Site
The Mitchell House is the small white cabin on the Chesapeake Bay Maritime Museum grounds. The cabin is open daily to Museum visitors. Admission may be purchased at the front gate ($20 /adult).
History
Two years older than Frederick, Eliza Bailey Mitchell was the closest sibling to Douglass. They maintained a lifelong relationship. The two of them had shared experiences under Thomas and Rowena Auld and, as Douglass later claimed, it was Eliza who taught him the art of survival in the face of hunger and abuse. Eliza and her two children were sold by Thomas Auld to her free husband, Peter Mitchell, in 1836 for $100 (a debt which they both worked for almost five years to repay). Peter Mitchell and his brother James were highly esteemed farm managers for the Hambleton family.
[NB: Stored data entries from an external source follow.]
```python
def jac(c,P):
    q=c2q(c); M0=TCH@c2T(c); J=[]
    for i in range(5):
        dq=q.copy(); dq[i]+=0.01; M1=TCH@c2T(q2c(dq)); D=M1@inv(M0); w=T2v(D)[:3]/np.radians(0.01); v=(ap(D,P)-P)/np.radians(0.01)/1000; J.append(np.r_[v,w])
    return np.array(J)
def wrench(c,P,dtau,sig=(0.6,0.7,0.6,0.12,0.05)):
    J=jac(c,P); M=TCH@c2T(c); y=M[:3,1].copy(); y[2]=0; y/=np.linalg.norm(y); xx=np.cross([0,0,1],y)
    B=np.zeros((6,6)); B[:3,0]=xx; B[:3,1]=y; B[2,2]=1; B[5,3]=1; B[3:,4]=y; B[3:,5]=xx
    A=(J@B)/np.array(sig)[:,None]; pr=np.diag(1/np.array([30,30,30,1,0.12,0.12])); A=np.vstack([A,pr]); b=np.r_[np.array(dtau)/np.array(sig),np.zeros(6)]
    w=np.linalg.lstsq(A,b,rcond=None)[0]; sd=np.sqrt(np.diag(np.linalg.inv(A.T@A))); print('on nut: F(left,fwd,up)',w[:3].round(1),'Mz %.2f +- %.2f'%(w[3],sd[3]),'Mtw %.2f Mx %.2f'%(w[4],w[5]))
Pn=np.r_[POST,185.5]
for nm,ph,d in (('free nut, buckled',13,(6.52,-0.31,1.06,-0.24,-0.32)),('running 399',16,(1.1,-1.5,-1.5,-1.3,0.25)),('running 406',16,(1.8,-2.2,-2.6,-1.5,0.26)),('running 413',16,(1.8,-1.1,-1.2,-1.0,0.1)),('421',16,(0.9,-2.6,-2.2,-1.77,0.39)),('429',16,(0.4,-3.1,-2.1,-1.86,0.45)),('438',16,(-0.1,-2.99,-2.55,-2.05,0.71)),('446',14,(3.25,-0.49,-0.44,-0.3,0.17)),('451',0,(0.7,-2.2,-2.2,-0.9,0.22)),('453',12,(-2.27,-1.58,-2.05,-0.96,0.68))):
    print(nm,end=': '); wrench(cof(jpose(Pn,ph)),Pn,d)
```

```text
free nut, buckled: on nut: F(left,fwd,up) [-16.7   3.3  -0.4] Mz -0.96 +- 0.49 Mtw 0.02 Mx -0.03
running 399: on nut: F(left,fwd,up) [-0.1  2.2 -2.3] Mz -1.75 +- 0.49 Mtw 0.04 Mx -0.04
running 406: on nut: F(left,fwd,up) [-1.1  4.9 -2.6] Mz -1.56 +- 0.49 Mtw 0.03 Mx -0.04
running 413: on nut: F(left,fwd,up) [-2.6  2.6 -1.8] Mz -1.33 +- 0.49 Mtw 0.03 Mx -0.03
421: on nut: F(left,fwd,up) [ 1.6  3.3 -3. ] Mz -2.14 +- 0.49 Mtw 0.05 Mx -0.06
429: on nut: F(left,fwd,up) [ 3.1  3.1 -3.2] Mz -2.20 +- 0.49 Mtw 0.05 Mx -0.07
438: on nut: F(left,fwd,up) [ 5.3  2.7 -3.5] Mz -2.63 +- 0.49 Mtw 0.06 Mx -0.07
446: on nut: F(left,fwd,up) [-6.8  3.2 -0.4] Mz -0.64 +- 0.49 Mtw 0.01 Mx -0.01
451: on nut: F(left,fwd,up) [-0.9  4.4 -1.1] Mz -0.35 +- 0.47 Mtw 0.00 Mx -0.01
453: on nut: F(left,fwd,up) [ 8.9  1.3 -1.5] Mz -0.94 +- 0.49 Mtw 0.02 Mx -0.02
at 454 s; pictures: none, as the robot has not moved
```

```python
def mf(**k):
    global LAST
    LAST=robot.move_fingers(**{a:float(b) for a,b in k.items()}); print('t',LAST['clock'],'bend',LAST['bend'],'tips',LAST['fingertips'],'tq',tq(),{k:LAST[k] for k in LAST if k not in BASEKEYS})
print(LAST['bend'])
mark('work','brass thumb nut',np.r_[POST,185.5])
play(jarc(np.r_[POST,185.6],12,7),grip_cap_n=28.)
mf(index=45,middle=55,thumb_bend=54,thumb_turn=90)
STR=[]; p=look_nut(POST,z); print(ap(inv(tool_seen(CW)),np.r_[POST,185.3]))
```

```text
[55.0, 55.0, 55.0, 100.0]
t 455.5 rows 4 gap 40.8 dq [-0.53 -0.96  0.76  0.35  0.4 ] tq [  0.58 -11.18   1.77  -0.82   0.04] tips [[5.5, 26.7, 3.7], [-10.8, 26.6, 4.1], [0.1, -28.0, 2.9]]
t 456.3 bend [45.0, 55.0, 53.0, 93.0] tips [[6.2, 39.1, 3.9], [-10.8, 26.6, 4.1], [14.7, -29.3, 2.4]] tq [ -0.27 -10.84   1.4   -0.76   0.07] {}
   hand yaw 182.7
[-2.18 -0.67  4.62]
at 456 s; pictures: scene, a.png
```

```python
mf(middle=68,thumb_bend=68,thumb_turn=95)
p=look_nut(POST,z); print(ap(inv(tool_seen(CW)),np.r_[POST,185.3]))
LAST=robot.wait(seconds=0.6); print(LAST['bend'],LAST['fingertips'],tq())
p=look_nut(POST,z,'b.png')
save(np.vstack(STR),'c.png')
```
Eliza Mitchell was matriarch to many generations of the Mitchell family in St. Michaels and the surrounding area. Her great-grandson James E. Thomas became the first African-American elected to the town commission in St. Michaels and the first elected president of that body. The Mitchell home originally stood on Lee Street on land subdivided from Perry Cabin by the Hambletons. The house was slated for demolition and Commissioner Thomas was a leading force to save it by relocation to the Museum. While at the museum, be sure to see the log canoes and the Edna Lockwood, a 19th century bugeye under restoration. The canoe Frederick Douglass planned to take from William Hambleton would have resembled a cross between a modern racing log canoe and a bugeye.